Kaiser Permanente Washington Health Research Institute, Kaiser Permanente Washington, Seattle, Washington.
Division of Research, Kaiser Permanente Northern California, Oakland, California.
Cancer Epidemiol Biomarkers Prev. 2024 Mar 1;33(3):355-364. doi: 10.1158/1055-9965.EPI-23-0782.
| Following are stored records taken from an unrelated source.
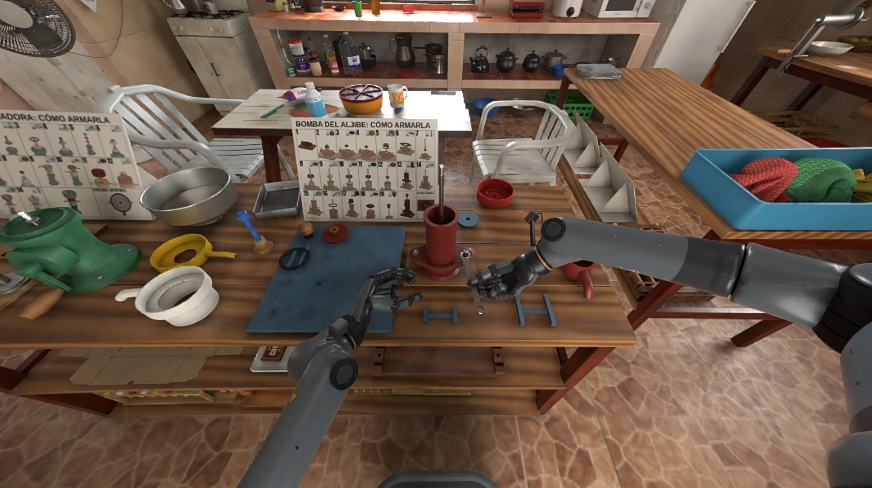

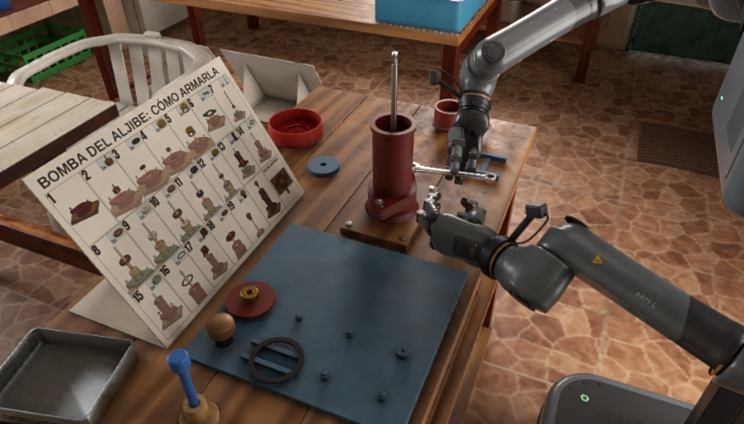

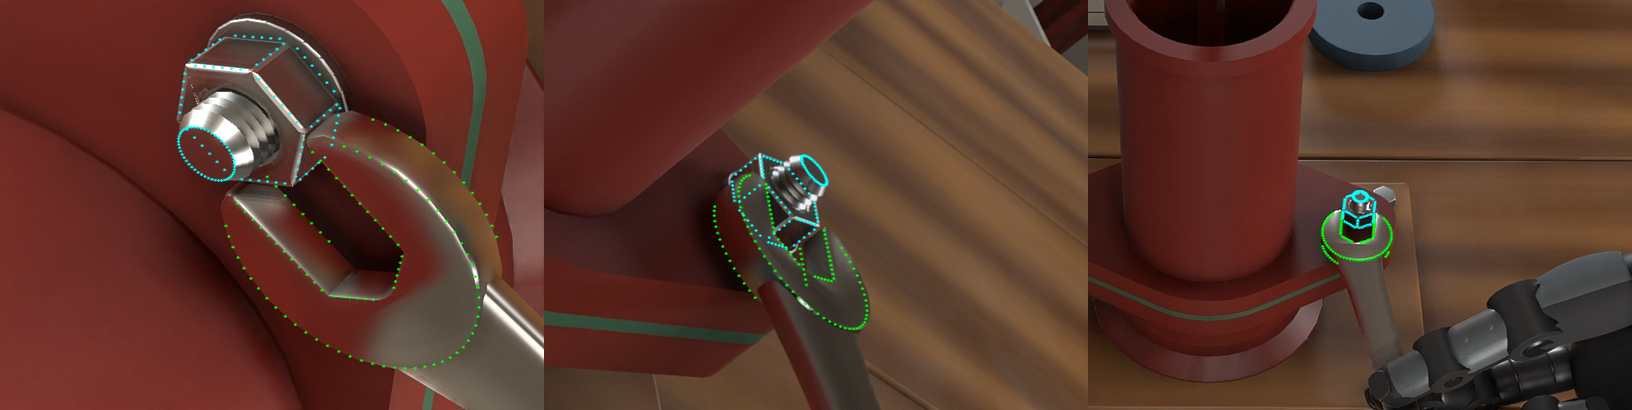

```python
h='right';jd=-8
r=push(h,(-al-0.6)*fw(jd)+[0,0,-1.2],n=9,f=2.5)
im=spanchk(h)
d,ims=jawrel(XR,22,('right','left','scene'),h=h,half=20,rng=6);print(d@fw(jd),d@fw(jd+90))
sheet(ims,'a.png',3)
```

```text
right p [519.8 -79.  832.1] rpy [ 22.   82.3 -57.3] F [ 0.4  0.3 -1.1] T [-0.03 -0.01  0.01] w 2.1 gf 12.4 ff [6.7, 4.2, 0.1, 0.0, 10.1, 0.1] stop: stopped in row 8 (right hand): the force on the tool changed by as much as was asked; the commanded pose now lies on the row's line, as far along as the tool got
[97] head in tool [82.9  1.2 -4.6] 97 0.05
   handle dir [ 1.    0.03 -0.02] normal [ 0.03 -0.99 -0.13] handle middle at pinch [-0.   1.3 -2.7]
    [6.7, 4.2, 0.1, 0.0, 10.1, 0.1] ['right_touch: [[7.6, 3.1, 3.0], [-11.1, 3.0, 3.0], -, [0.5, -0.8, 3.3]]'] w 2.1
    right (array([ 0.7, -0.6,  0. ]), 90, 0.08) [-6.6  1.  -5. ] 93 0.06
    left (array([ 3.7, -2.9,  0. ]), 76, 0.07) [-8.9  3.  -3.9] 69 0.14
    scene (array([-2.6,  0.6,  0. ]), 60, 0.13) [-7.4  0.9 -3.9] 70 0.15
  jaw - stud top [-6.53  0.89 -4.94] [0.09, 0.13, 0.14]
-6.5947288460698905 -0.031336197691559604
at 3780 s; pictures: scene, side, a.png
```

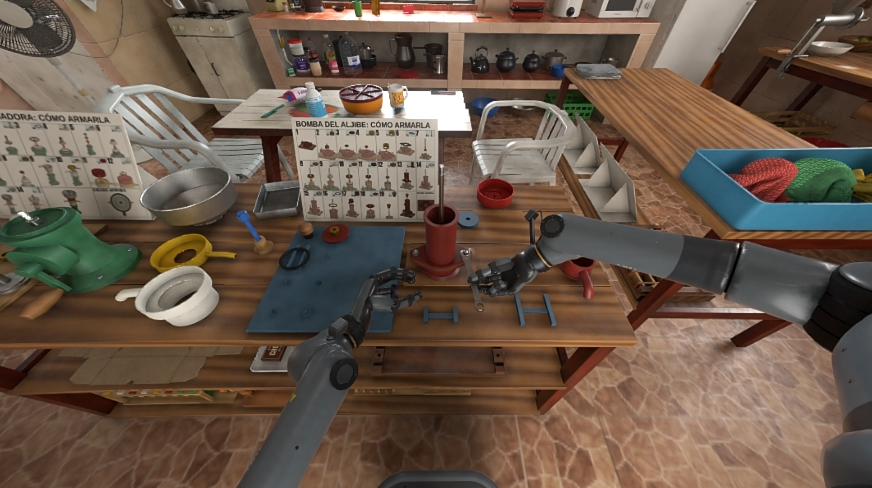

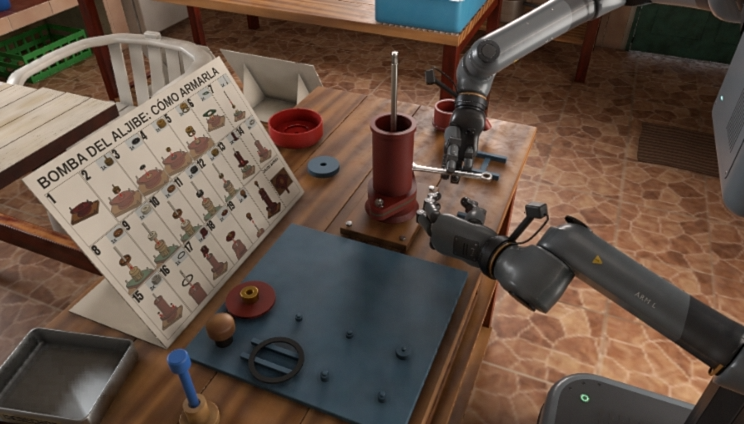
We updated algorithms to identify breast cancer recurrences from administrative data, extending previously developed methods.
In this validation study, we evaluated pairs of breast cancer recurrence algorithms (vs. individual algorithms) to identify recurrences. We generated algorithm combinations that categorized discordant algorithm results as no recurrence [High Specificity and PPV (positive predictive value) Combination] or recurrence (High Sensitivity Combination). We compared individual and combined algorithm results to manually abstracted recurrence outcomes from a sample of 600 people with incident stage I-IIIA breast cancer diagnosed between 2004 and 2015. We used Cox regression to evaluate risk factors associated with age- and stage-adjusted recurrence rates using different recurrence definitions, weighted by inverse sampling probabilities.
Among 600 people, we identified 117 recurrences using the High Specificity and PPV Combination, 505 using the High Sensitivity Combination, and 118 using manual abstraction. The High Specificity and PPV Combination had good specificity [98%, 95% confidence interval (CI): 97-99] and PPV (72%, 95% CI: 63-80) but modest sensitivity (64%, 95% CI: 44-80). The High Sensitivity Combination had good sensitivity (80%, 95% CI: 49-94) and specificity (83%, 95% CI: 80-86) but low PPV (29%, 95% CI: 25-34). Recurrence rates using combined algorithms were similar in magnitude for most risk factors.
By combining algorithms, we identified breast cancer recurrences with greater PPV than individual algorithms, without additional review of discordant records.
Researchers should consider tradeoffs between accuracy and manual chart abstraction resources when using previously developed algorithms. We provided guidance for future studies that use breast cancer recurrence algorithms with or without supplemental manual chart abstraction.
我们更新了从管理数据中识别乳腺癌复发的算法,扩展了以前开发的方法。
在这项验证研究中,我们评估了一对乳腺癌复发算法(与单个算法相比)以识别复发。我们生成了将不一致算法结果分类为无复发[高特异性和阳性预测值(PPV)组合]或复发[高灵敏度组合]的算法组合。我们将单个和组合算法结果与从 2004 年至 2015 年间诊断为 I 期至 IIIA 期乳腺癌的 600 名患者的样本中手动摘录的复发结果进行比较。我们使用 Cox 回归来评估使用不同的复发定义、根据逆抽样概率加权后的与年龄和阶段调整后的复发率相关的风险因素。
在 600 名患者中,我们使用高特异性和 PPV 组合识别了 117 例复发,使用高灵敏度组合识别了 505 例复发,使用手动摘录识别了 118 例复发。高特异性和 PPV 组合具有良好的特异性[98%,95%置信区间(CI):97-99]和 PPV(72%,95%CI:63-80),但敏感性适中(64%,95%CI:44-80)。高灵敏度组合具有良好的敏感性(80%,95%CI:49-94)和特异性(83%,95%CI:80-86),但 PPV 较低(29%,95%CI:25-34)。对于大多数风险因素,使用组合算法的复发率大小相似。
通过组合算法,我们确定了乳腺癌复发的 PPV 高于单个算法,而无需对不一致的记录进行额外审查。
研究人员在使用以前开发的算法时,应权衡准确性和手动图表抽象资源之间的关系。我们为使用具有或不具有补充手动图表抽象的乳腺癌复发算法的未来研究提供了指导。